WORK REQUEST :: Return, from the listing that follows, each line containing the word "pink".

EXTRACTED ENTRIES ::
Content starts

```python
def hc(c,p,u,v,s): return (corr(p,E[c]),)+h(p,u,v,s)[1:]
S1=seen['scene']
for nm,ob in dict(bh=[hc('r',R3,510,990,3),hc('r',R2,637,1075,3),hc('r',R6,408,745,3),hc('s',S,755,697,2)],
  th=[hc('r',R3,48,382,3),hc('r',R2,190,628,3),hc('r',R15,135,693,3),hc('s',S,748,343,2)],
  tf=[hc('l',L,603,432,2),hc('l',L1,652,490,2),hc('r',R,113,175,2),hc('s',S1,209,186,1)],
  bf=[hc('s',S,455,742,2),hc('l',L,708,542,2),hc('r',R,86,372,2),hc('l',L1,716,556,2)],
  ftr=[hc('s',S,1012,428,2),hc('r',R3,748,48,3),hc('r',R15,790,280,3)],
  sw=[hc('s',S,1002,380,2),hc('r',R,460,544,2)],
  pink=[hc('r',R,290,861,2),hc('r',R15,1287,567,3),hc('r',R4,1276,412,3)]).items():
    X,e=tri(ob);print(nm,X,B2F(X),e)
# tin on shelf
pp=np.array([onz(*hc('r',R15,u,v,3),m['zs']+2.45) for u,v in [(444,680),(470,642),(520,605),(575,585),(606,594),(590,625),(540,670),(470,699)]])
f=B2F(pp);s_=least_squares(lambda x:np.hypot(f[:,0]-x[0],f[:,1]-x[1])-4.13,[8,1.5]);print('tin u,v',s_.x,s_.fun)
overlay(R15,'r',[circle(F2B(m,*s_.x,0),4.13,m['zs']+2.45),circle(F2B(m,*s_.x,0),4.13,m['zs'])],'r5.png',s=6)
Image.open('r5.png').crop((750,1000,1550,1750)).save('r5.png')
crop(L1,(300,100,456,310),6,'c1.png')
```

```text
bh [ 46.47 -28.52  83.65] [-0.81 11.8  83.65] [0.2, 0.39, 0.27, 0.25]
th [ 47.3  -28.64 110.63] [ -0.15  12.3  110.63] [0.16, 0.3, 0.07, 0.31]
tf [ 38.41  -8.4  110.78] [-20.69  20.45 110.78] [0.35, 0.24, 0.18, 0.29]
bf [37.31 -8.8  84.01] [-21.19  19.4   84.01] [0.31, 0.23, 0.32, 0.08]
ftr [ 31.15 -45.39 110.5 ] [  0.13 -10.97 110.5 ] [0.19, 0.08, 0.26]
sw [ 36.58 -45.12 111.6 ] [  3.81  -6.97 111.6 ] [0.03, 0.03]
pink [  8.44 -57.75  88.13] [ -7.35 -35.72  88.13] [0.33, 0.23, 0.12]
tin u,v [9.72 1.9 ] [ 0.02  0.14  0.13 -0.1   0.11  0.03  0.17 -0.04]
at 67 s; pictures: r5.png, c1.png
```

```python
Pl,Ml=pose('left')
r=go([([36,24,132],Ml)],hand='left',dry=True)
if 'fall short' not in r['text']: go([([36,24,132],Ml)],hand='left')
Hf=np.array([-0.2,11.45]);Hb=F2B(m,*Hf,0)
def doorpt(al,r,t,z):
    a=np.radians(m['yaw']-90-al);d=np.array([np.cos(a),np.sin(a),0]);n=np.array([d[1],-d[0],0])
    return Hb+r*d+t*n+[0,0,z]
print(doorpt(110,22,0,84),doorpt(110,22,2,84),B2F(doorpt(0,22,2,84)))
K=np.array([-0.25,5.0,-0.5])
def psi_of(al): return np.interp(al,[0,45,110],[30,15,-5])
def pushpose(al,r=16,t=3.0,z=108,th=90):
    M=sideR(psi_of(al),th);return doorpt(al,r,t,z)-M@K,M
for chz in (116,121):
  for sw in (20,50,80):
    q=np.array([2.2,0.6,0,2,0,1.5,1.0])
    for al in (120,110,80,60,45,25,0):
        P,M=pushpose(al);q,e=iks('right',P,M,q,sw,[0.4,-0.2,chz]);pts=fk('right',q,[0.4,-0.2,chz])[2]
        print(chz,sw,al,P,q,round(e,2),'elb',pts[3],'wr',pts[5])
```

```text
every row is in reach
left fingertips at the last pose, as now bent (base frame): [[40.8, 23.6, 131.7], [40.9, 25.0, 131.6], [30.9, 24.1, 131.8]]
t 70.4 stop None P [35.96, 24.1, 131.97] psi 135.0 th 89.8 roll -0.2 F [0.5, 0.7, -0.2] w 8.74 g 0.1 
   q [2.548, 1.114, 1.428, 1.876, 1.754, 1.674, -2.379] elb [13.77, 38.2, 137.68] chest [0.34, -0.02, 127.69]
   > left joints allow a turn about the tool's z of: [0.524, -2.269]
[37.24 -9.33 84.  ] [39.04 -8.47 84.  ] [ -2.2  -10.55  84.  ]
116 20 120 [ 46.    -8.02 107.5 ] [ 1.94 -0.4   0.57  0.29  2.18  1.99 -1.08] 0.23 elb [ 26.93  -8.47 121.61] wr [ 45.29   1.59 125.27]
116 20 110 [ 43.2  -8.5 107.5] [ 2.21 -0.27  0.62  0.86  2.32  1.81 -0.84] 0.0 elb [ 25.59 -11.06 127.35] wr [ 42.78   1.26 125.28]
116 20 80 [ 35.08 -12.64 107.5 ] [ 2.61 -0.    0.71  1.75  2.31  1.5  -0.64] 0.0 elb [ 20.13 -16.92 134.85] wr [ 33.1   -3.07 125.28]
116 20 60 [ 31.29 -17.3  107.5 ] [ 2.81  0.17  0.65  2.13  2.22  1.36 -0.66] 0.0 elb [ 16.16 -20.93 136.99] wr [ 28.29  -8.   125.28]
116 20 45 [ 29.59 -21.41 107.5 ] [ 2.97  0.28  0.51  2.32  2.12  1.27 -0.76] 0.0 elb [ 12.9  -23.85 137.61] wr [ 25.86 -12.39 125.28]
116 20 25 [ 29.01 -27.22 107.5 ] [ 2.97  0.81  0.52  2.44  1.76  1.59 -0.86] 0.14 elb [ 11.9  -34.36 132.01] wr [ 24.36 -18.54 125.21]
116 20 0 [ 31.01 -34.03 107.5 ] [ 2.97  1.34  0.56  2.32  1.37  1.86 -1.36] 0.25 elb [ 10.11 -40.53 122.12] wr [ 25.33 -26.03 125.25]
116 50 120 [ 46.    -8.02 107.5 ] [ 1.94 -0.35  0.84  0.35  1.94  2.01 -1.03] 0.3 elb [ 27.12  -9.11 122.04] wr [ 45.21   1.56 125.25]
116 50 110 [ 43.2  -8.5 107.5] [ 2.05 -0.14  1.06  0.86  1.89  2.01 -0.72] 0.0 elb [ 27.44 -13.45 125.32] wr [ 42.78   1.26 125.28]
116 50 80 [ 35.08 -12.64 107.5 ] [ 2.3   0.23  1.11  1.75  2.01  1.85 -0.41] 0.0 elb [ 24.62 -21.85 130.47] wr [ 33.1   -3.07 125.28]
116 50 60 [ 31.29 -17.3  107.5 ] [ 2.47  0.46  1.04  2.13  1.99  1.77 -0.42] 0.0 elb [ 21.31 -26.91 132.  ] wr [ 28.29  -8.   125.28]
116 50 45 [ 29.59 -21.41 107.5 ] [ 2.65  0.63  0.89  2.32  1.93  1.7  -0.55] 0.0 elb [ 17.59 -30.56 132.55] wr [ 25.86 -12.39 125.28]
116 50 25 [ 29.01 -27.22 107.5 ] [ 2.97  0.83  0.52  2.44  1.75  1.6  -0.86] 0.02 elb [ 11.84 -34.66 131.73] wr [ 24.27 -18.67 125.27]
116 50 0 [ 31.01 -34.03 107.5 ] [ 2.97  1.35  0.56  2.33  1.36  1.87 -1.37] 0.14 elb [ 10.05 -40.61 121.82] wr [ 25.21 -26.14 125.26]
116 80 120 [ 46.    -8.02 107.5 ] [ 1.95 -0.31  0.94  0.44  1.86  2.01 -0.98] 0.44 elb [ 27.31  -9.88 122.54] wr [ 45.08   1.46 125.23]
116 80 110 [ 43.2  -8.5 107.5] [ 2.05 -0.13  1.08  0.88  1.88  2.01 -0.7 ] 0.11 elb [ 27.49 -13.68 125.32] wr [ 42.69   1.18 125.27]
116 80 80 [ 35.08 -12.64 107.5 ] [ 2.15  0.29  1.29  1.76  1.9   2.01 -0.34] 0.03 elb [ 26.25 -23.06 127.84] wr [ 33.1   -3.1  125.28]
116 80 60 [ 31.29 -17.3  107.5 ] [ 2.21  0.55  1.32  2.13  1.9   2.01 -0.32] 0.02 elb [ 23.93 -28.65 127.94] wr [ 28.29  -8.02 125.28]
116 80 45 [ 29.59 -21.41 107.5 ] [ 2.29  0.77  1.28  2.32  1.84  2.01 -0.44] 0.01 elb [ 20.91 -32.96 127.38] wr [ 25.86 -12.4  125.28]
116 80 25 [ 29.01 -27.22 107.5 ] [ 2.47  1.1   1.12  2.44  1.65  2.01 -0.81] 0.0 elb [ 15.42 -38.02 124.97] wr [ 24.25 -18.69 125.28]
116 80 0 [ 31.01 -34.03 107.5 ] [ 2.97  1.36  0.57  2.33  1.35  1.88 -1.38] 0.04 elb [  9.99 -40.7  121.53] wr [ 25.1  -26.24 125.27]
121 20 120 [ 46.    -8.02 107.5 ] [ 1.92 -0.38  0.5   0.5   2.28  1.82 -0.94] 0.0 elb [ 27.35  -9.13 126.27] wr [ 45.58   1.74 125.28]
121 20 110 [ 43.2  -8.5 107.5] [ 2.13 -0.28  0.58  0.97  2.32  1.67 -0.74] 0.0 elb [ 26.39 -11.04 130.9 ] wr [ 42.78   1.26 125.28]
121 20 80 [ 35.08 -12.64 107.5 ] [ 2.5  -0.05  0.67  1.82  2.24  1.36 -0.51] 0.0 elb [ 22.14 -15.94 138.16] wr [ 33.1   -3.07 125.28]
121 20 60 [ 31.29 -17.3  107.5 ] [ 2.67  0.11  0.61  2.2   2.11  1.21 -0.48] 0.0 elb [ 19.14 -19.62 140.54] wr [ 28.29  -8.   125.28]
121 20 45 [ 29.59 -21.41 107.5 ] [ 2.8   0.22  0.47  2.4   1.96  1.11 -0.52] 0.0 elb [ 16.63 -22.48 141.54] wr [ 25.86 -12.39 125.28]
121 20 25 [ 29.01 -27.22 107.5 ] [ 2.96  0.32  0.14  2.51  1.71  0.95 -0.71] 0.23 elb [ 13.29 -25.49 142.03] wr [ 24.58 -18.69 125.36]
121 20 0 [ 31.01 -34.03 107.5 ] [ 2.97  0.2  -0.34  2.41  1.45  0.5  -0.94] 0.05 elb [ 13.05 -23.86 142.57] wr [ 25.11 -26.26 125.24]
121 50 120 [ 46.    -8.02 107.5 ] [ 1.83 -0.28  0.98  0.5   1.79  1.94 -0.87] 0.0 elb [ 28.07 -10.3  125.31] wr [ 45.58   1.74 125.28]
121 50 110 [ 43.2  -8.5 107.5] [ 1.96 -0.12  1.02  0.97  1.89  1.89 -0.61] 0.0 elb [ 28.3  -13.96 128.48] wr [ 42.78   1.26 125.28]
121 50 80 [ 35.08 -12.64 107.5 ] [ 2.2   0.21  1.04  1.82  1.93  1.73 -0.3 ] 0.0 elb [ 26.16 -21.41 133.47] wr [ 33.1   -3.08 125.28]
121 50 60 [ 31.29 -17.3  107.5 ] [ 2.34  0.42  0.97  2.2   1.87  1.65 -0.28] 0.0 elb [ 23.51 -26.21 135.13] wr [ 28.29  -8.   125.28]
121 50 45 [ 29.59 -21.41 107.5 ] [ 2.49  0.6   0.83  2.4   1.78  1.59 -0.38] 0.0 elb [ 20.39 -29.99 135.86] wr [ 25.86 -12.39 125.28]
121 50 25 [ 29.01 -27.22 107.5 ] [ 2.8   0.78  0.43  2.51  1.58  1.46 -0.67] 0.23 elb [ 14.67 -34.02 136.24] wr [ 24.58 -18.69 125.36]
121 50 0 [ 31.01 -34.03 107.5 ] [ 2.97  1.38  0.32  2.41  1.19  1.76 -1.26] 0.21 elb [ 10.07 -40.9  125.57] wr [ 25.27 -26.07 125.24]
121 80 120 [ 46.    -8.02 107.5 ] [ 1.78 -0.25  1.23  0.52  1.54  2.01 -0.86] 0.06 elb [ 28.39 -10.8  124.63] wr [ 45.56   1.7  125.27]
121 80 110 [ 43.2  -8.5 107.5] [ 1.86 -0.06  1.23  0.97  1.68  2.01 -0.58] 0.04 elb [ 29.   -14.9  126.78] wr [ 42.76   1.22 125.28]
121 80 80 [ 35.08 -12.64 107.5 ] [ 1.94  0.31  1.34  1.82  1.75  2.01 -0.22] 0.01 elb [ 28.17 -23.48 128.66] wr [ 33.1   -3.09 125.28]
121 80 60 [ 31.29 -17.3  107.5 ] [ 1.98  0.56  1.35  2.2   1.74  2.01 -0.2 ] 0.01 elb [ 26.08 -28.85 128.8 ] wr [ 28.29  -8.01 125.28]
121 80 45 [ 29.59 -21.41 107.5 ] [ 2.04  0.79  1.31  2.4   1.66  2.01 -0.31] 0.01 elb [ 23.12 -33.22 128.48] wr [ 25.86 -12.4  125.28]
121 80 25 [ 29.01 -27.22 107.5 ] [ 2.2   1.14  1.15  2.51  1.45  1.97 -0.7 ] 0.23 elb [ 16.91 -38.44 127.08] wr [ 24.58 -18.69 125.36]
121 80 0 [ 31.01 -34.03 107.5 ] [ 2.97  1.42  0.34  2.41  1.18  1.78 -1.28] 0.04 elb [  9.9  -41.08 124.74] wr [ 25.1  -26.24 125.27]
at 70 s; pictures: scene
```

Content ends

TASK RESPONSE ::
  pink=[hc('r',R,290,861,2),hc('r',R15,1287,567,3),hc('r',R4,1276,412,3)]).items():
pink [  8.44 -57.75  88.13] [ -7.35 -35.72  88.13] [0.33, 0.23, 0.12]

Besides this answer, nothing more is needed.